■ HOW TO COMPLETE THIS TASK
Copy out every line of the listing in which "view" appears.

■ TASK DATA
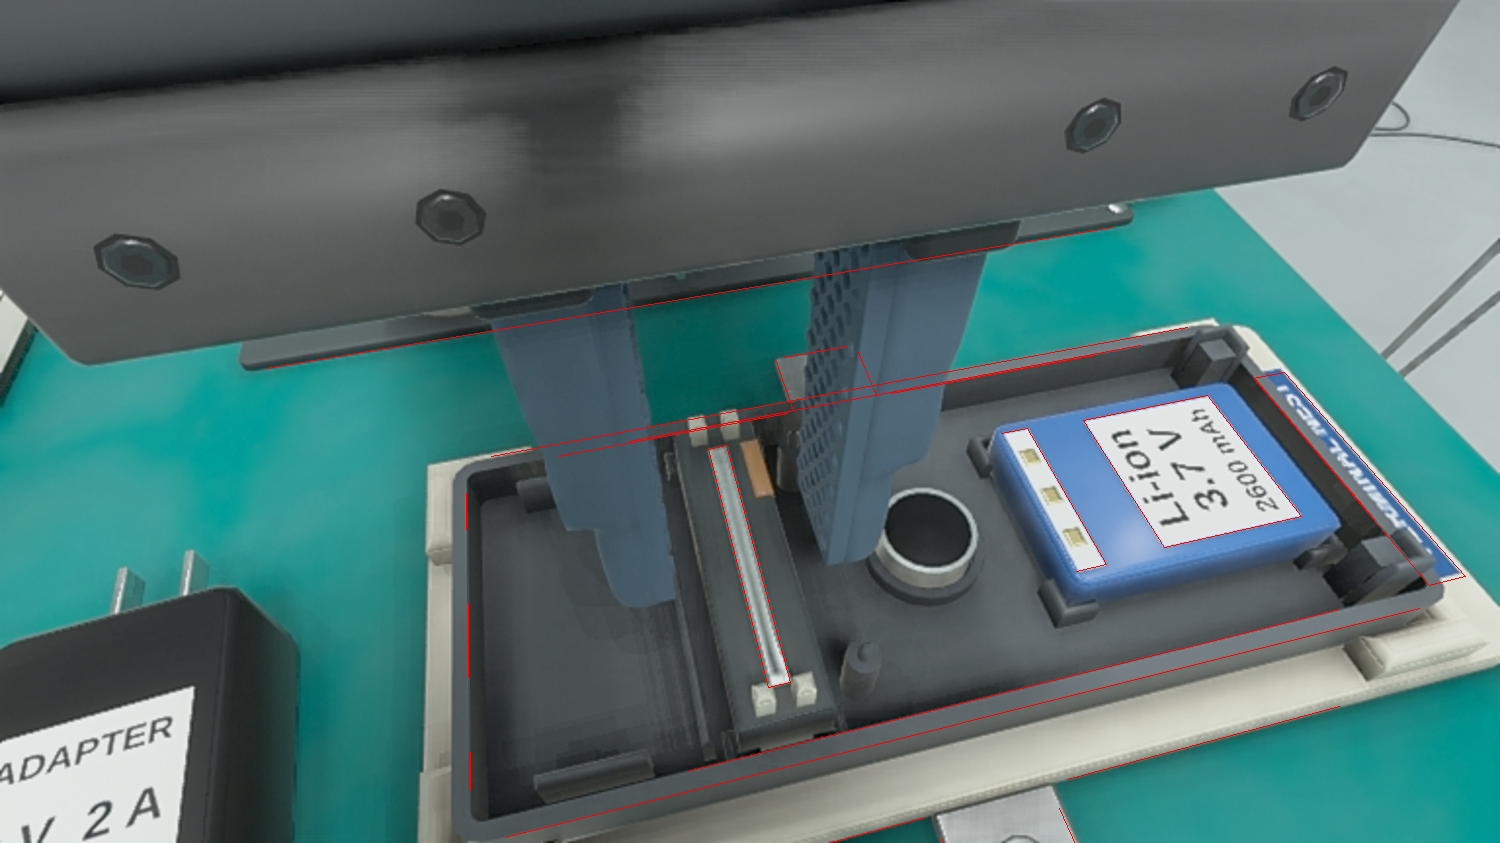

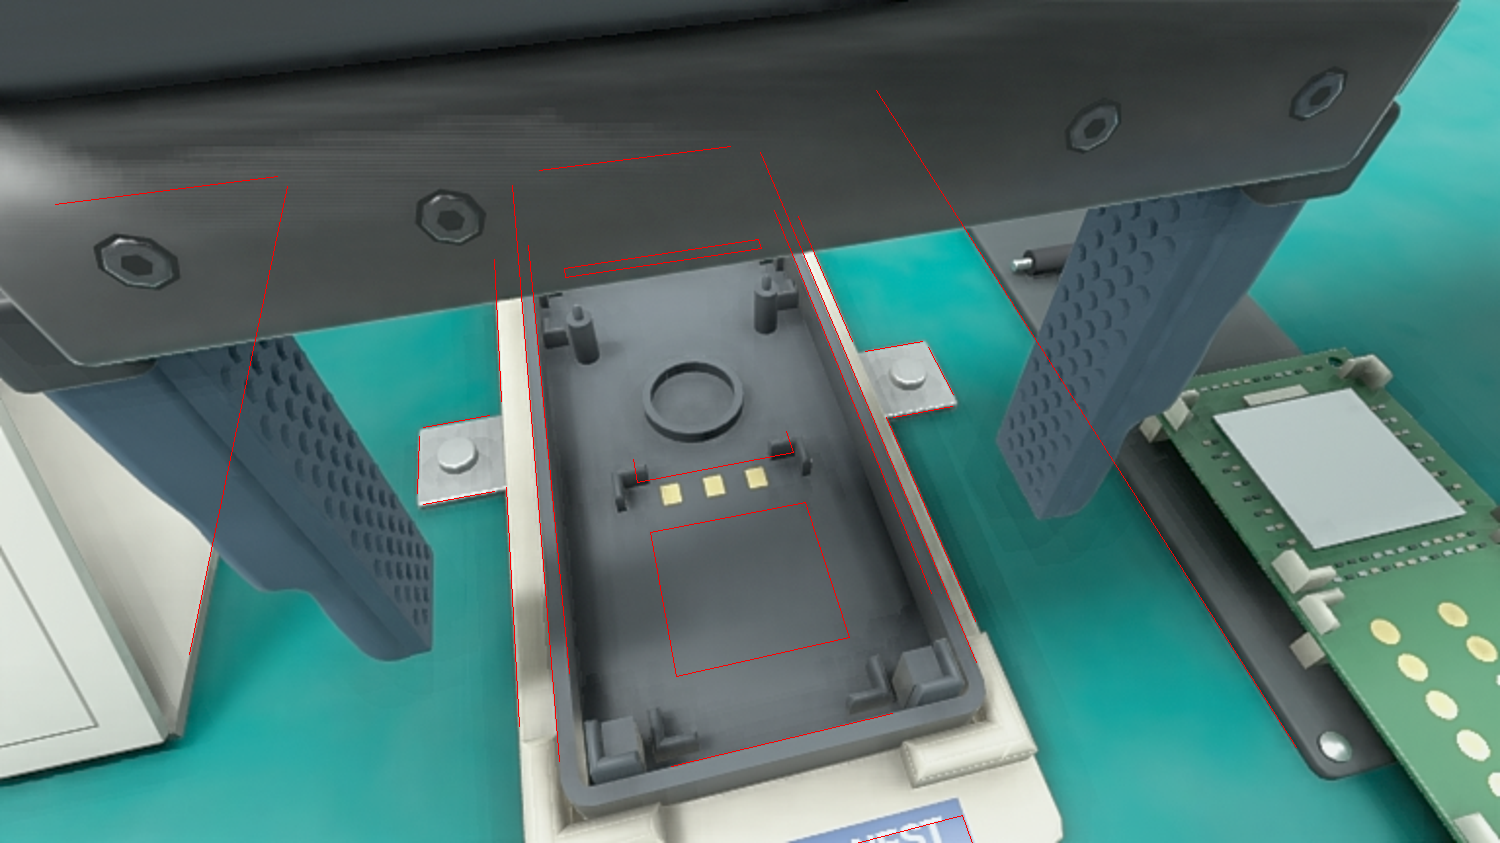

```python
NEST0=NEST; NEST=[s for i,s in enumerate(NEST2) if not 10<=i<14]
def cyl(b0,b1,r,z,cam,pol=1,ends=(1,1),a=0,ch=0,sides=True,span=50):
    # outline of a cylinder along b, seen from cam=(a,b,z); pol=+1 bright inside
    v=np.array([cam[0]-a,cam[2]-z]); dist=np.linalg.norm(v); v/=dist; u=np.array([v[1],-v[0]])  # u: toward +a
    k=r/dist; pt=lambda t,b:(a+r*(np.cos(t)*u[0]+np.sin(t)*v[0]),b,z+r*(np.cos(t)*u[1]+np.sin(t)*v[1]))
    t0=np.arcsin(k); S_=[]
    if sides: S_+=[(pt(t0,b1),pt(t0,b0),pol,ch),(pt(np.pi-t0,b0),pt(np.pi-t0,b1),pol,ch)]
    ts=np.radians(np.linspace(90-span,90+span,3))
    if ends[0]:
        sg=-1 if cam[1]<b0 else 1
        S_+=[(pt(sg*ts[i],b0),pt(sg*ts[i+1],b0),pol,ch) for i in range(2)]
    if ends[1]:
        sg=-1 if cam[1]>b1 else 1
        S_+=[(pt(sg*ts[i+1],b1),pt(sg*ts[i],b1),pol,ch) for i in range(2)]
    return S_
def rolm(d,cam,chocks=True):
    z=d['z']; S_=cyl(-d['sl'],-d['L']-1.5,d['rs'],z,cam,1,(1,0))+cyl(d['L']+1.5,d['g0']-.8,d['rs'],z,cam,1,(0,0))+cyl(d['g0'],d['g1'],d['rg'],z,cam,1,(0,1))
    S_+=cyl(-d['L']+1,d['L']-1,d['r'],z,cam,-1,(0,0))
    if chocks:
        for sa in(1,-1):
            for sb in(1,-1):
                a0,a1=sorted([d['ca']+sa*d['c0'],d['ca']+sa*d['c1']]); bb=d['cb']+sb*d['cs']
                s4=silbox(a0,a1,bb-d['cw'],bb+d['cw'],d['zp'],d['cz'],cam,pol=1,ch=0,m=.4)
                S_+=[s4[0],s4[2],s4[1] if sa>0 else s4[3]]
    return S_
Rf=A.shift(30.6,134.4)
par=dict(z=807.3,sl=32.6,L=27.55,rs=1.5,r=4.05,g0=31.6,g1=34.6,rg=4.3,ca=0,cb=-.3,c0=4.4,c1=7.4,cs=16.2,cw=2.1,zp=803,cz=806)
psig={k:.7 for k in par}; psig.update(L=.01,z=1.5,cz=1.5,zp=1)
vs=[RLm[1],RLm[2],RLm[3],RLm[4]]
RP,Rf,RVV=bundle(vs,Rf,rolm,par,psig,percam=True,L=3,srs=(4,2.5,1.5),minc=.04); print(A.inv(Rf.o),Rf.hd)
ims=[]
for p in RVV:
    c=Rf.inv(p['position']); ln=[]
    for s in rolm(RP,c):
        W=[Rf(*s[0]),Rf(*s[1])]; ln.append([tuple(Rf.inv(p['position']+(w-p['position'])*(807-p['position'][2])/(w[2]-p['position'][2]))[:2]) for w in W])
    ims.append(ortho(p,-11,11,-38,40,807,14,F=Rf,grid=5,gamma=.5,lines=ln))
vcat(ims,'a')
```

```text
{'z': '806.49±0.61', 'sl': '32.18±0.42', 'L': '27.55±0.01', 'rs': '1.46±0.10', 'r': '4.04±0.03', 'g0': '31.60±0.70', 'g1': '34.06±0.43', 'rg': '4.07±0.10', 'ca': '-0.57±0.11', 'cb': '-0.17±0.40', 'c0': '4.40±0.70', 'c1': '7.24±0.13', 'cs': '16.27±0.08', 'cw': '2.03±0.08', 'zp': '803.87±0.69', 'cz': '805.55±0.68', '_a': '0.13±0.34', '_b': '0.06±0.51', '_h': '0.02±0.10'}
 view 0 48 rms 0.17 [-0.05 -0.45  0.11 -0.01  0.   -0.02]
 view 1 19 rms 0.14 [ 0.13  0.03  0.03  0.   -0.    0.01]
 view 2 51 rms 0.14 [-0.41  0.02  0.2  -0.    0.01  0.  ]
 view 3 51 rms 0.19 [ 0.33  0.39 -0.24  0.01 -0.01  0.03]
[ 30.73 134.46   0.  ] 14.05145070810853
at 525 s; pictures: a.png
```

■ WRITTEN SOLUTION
 view 0 48 rms 0.17 [-0.05 -0.45  0.11 -0.01  0.   -0.02]
 view 1 19 rms 0.14 [ 0.13  0.03  0.03  0.   -0.    0.01]
 view 2 51 rms 0.14 [-0.41  0.02  0.2  -0.    0.01  0.  ]
 view 3 51 rms 0.19 [ 0.33  0.39 -0.24  0.01 -0.01  0.03]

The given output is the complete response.